In Robbins, Geller, Rudman & Dowd, LLP v. State, Division II of the Court of Appeals decided that private parties may assert the Public Records Act exemption in RCW 42.56.270(1) for certain financial, commercial, and proprietary information obtained by public agencies. Private parties may also assert that disclosure would produce a public loss, regardless of the agency’s position on the issue. However, the court declined to address the open question in Washington of the proper standard for an injunction based on an “other statute” exemption under RCW 42.56.070(1).
The law firm of Robbins, Geller, Rudman & Dowd sought to enjoin release of information that the firm submitted to the Washington Attorney General’s Office (“AGO”) as part of its response to a request for qualifications. Although the Court of Appeals held that the law firm could assert the proprietary information exemption under RCW 42.56.270(1), it reversed the trial court’s decision to issue a permanent injunction, finding that the law firm failed to prove that the exemption, or any other exemption, prevented disclosure of the information at issue in response to a public records request.
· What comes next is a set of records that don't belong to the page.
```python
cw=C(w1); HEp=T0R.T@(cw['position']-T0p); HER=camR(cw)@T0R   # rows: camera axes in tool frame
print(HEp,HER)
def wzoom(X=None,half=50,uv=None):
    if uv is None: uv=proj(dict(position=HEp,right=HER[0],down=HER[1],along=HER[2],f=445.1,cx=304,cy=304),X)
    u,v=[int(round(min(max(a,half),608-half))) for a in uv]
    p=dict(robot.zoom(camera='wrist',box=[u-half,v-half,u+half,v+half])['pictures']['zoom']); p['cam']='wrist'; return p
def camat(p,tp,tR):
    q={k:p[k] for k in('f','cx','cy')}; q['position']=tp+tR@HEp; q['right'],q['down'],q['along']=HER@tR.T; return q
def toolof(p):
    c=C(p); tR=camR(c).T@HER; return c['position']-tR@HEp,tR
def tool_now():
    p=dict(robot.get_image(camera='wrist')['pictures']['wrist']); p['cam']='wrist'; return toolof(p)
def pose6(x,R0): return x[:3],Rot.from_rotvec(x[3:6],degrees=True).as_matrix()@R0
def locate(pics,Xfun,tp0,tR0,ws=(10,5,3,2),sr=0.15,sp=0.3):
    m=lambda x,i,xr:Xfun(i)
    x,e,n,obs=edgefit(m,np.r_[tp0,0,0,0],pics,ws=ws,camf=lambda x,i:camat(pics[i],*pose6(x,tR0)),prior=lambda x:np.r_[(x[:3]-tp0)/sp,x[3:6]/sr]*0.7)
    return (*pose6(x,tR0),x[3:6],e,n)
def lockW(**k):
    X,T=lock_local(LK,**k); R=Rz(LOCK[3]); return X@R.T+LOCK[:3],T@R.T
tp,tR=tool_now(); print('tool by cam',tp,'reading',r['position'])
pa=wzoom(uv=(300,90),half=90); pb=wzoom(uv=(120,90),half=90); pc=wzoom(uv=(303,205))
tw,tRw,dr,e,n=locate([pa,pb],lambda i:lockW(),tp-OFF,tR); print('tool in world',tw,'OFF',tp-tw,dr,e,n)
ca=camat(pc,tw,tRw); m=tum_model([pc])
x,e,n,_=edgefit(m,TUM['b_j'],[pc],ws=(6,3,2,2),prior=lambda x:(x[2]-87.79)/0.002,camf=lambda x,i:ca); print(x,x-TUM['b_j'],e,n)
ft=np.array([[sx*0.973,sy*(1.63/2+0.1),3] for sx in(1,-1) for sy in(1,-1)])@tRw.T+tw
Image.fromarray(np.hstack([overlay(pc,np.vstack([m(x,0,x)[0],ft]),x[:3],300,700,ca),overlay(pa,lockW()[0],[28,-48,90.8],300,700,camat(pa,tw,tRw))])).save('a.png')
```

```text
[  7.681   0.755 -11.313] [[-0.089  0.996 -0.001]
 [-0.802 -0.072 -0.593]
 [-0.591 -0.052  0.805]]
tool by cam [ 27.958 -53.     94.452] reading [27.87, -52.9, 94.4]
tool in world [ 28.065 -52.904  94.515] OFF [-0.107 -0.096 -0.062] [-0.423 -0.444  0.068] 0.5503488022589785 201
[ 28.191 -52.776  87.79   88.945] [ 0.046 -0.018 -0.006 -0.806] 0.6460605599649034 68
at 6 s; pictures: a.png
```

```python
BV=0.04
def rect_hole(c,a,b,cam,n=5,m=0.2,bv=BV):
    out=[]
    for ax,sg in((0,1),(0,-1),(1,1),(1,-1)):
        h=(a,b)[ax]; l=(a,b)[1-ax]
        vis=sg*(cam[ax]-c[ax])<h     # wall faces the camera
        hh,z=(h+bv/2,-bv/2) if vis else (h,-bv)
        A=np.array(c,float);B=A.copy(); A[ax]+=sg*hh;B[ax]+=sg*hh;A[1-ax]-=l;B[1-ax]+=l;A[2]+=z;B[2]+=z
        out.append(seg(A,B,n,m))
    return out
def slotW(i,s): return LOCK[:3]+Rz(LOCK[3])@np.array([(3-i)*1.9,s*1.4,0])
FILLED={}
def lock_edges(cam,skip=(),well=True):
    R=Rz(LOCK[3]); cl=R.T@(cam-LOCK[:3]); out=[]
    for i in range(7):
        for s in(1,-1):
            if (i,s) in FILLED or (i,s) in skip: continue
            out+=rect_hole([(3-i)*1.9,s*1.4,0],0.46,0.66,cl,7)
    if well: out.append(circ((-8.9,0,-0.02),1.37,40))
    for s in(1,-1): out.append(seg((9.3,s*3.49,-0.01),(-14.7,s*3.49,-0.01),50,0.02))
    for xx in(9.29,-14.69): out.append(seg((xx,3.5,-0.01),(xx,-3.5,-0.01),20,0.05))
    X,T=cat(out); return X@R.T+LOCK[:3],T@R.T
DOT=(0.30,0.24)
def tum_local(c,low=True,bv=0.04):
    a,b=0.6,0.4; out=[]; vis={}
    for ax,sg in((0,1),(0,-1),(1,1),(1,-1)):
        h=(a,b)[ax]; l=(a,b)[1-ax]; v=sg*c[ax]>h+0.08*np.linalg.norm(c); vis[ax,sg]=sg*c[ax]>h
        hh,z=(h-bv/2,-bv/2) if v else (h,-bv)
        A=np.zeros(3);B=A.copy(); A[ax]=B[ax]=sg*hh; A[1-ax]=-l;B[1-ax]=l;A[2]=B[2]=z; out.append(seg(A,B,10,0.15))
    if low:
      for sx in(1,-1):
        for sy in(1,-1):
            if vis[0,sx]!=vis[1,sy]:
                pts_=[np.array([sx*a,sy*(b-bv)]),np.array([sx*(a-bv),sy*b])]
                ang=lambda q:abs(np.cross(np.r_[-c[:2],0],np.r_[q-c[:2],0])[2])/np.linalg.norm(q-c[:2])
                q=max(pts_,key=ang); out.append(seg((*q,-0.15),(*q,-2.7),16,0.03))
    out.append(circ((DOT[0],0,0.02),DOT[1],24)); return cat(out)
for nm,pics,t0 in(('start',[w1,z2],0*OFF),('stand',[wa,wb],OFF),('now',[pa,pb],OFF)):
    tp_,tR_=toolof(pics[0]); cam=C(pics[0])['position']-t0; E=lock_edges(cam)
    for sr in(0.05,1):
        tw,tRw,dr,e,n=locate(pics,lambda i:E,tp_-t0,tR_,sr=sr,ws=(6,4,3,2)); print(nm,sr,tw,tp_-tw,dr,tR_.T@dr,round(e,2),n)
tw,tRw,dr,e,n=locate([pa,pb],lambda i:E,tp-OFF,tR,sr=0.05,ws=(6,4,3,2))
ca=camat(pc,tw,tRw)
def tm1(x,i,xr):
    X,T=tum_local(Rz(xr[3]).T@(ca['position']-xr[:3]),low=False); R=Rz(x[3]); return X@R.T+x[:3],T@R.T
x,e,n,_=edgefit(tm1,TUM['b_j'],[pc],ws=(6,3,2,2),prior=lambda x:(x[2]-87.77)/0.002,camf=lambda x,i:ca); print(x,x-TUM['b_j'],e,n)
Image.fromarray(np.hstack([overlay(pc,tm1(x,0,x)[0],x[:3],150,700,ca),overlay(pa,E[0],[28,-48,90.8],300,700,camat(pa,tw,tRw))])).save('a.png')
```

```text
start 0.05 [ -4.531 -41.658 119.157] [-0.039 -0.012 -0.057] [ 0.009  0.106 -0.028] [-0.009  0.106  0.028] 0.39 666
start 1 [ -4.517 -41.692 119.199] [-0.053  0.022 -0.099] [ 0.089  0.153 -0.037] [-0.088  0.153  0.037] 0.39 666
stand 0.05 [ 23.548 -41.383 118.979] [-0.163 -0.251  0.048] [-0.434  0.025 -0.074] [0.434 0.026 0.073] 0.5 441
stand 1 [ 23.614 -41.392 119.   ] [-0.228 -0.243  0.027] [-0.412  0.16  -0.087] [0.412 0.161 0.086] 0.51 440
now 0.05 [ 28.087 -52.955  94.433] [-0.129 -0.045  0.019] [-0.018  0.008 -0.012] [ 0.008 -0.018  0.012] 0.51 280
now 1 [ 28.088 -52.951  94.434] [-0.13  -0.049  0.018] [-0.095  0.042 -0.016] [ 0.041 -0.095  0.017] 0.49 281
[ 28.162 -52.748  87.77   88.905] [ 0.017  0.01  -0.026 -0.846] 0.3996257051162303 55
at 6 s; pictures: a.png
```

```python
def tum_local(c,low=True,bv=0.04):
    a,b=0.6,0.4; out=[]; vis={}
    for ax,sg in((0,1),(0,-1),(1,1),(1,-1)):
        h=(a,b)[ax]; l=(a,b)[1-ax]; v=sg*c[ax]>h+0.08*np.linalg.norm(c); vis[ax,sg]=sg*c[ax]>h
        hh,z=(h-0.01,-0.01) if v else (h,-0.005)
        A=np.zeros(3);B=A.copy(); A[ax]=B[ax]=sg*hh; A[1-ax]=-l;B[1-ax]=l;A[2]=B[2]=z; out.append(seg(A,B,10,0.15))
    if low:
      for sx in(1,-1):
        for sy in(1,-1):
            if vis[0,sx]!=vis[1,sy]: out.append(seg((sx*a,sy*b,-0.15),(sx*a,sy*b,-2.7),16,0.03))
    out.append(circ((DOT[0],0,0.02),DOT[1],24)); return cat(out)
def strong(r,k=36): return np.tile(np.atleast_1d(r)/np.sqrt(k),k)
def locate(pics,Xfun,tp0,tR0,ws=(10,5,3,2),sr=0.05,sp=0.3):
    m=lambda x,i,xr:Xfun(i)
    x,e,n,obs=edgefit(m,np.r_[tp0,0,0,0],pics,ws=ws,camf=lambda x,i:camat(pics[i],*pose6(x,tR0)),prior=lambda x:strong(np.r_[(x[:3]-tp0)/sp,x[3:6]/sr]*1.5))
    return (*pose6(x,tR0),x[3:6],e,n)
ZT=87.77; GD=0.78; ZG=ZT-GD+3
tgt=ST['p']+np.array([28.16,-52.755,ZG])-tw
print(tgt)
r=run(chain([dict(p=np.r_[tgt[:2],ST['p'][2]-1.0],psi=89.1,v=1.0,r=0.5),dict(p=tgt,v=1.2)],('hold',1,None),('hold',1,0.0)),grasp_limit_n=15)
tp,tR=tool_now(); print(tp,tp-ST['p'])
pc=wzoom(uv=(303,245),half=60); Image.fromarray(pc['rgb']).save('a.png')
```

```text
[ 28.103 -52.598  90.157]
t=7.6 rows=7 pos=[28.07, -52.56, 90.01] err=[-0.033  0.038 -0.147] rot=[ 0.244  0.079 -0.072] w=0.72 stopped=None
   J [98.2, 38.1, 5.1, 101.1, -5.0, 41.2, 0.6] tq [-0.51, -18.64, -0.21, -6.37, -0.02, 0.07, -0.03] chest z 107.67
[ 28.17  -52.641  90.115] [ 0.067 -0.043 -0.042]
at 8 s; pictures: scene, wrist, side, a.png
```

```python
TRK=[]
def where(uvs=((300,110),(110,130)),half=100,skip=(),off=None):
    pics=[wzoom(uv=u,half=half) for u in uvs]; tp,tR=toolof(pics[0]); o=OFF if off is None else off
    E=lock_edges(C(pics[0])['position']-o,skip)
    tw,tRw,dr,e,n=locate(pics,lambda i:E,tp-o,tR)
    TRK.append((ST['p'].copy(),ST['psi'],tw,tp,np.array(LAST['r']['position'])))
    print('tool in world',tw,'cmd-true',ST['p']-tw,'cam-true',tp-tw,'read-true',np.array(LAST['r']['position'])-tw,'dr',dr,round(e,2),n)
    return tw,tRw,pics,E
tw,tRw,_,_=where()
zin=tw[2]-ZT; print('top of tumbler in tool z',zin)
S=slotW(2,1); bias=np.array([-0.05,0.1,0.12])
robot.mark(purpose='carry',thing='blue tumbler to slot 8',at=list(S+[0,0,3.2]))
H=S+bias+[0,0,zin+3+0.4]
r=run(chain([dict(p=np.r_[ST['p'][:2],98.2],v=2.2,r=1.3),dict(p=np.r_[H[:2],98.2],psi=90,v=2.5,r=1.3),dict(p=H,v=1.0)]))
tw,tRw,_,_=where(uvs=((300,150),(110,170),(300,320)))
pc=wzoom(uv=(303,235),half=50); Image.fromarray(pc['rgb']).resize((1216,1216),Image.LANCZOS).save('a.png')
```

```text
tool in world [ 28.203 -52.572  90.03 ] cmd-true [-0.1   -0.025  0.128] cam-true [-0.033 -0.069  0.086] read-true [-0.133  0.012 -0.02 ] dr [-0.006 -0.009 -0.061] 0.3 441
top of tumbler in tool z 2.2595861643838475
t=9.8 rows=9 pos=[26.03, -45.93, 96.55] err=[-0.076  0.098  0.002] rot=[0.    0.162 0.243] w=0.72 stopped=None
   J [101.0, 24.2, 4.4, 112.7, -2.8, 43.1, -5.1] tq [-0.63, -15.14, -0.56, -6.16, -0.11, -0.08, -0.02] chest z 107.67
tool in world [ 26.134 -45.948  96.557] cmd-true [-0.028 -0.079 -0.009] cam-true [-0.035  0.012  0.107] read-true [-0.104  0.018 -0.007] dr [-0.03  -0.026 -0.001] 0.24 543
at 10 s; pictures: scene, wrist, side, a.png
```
The court first addressed exemption under the Uniform Trade Secrets Act (UTSA), Ch. 19.108 RCW. In rejecting application of that exemption, the court held that the law firm failed to show that its fee proposal and insurance information differed significantly from information already in the public arena. The court also held that the firm had not demonstrated any reasonable attempts to keep previously published client information secret and that its reference lists, by their very nature, were created for dissemination outside the firm. Accordingly, the UTSA did not prevent disclosure.
Notably, the court declined to address the undecided issue of whether the PRA injunction standard, RCW 42.56.540, applies when a court relies on an “other statute” exemption, such as the UTSA, rather than a PRA exemption to bar disclosure. The AGO and the law firm argued that such “other statutes” provide independent bases for enjoining disclosure without consideration of the PRA’s injunction requirements. The requestor of the records and amici curiae argued that the PRA injunction standard must be satisfied, even for exemptions pursuant to “other statutes.” Although the parties urged the court to provide guidance, the court declined to address the issue because the UTSA did not exempt the materials at issue.
The court also rejected the law firm’s asserted PRA exemptions. The court largely focused on the proprietary information exemption under RCW 42.56.270, which exempts from disclosure “[v]aluable formulae, designs, drawings, computer source code or object code, and research data obtained by any agency within five years of the request for disclosure when disclosure would produce private gain and public loss.” RCW 42.56.270(1). As a matter of first impression, the Court of Appeals rejected the requestor’s argument that a private party cannot invoke the exemption or assert a public loss. First, nothing in the statute restricted its application to public agencies, and unrestricted application was not inconsistent with the purpose of exemption. Second, because the PRA expressly allows interested parties to seek an injunction to prevent disclosure of exempt public records, private parties can assert public loss, even if the public agency chooses not to do so.
Nevertheless, the Court of Appeals held that the law firm failed to establish public loss under the exemption. Because the firm also could not establish any other exemption under the PRA for the information sought, the Court of Appeals reversed the trial court’s permanent injunction as to those records. However, the court declined to award penalties, costs, or attorney’s fees to the requestor because the AGO did not wrongfully withhold the records; it withheld the records pursuant to a court order. Thus, the requestor did not “prevail” against the agency under RCW 42.56.550(4).